Scholars, analysts and military experts gathered at Tech’s Research Institute Conference Center on Sept. 22 for the Sam Nunn Bank of America Policy Forum, which this year addressed the issues of radicalization and ideological extremism.
“We’re in a different era now. The world is a lot more complicated,” Senator Nunn said in a one-on-one interview after the forum. “The public opinion is crucial in terms of encouraging candidates and encouraging people in public office to really understand the complexity of the issues. … So I think the public’s opinion is incredibly important, and, therefore, this forum is enormously important, and probably particularly — although it’s not timed for that purpose — during an election where everybody wants simple solutions, and grandiose promises are totally unrealistic.
“Because there’s so much technology here and so many people who are so bright, and also because the students are so interested — … including Tech and Emory and the University of Georgia and historically black colleges like Morehouse and Spelman — these are the young people who are going to be faced with this problem.
“I can assure you that my generation is not going to be the one to solve [radical extremism]. It’s going to be a problem that’s with us for decades, and having a sound strategy that can be implemented over time and understanding that in the long run, the Muslims have to get rid of extremism in their own ranks.
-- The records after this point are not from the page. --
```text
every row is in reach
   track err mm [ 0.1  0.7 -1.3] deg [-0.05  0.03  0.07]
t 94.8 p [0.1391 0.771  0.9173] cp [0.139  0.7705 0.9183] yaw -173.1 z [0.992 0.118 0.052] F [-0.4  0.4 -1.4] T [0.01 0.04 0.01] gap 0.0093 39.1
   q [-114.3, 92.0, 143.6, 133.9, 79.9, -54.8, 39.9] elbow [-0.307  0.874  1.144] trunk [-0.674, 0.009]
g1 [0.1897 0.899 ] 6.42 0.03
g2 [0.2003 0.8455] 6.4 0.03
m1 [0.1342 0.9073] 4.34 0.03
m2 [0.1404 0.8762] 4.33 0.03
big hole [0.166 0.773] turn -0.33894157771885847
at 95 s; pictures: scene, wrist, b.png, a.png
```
But in the short run, we have to figure out how to protect ourselves and work with our allies and our friends. So all of that’s important, and having it in a public forum is extremely important, and also trying to get rid of an over-simplistic approach to complicated problems. … I’m afraid that we have too much of that going on right now.”
The two panels aimed to address two aspects of the prominence of extremism, with the first addressing the origins of extremism and the second addressing how it can best be combated in its present state.
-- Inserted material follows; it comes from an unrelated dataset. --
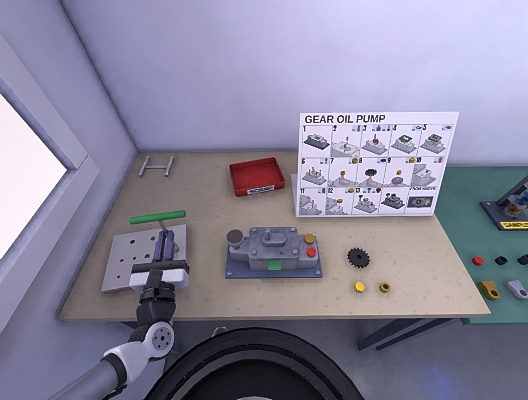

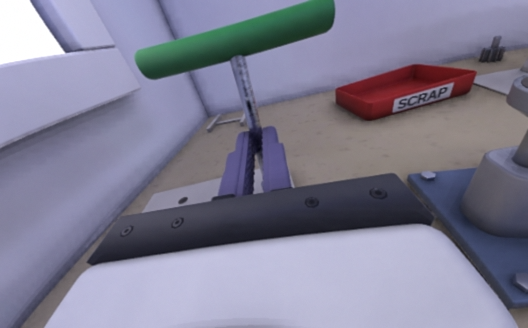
The first panel was opened by Jon Alterman, Ph.D., senior vice president at the Center for Strategic and International Studies and the current holder of the Brzezinski Chair in Global Security and Geostrategy.
Alterman framed his speech with an opening discussion of giraffes: while there are four species of giraffes, most laypeople generalize them as all being the same. Similarly, radicalized terrorists are put together regardless of their complex organizational structures and differing motivations.
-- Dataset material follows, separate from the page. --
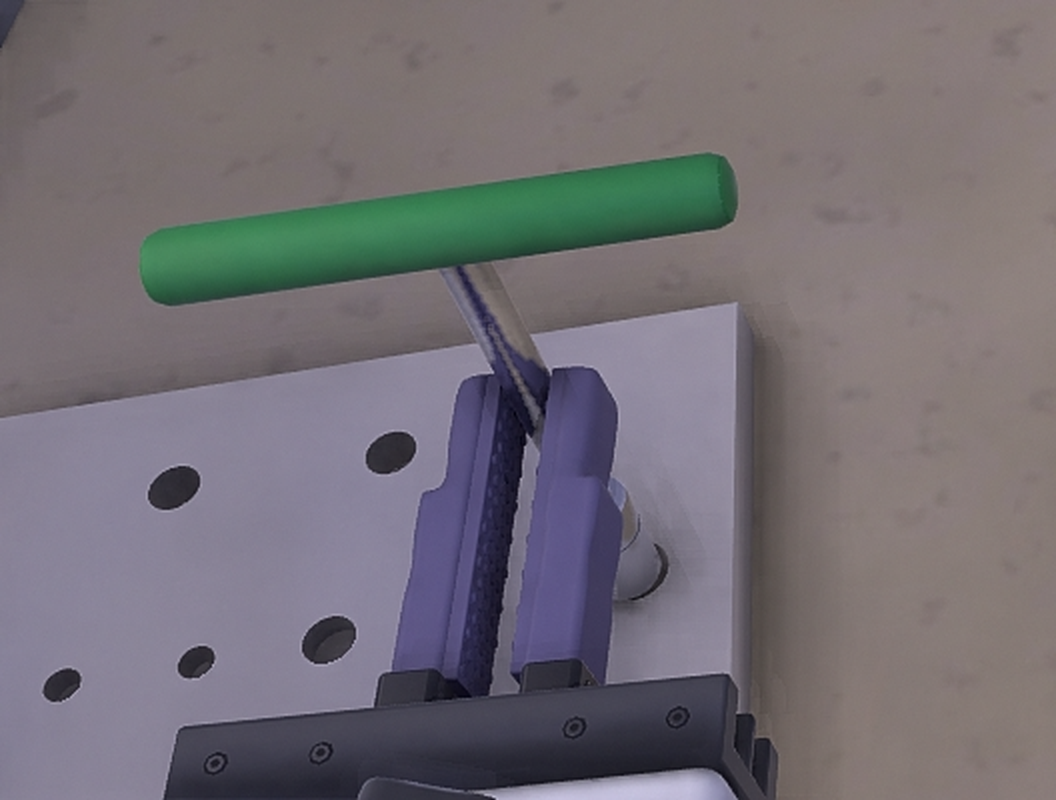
“There is no ‘essential nature’ to terrorism in my judgement or in this kind of terrorism,” Alterman said. “There is no single driver. And I think very importantly, differences we might not be paying attention to provide important opportunities for us to disrupt the way these groups operate.”
The panel continued with a presentation by Mia Bloom, Ph.D., of Georgia State University regarding the use of children in Middle Eastern war zones, particularly in Syria.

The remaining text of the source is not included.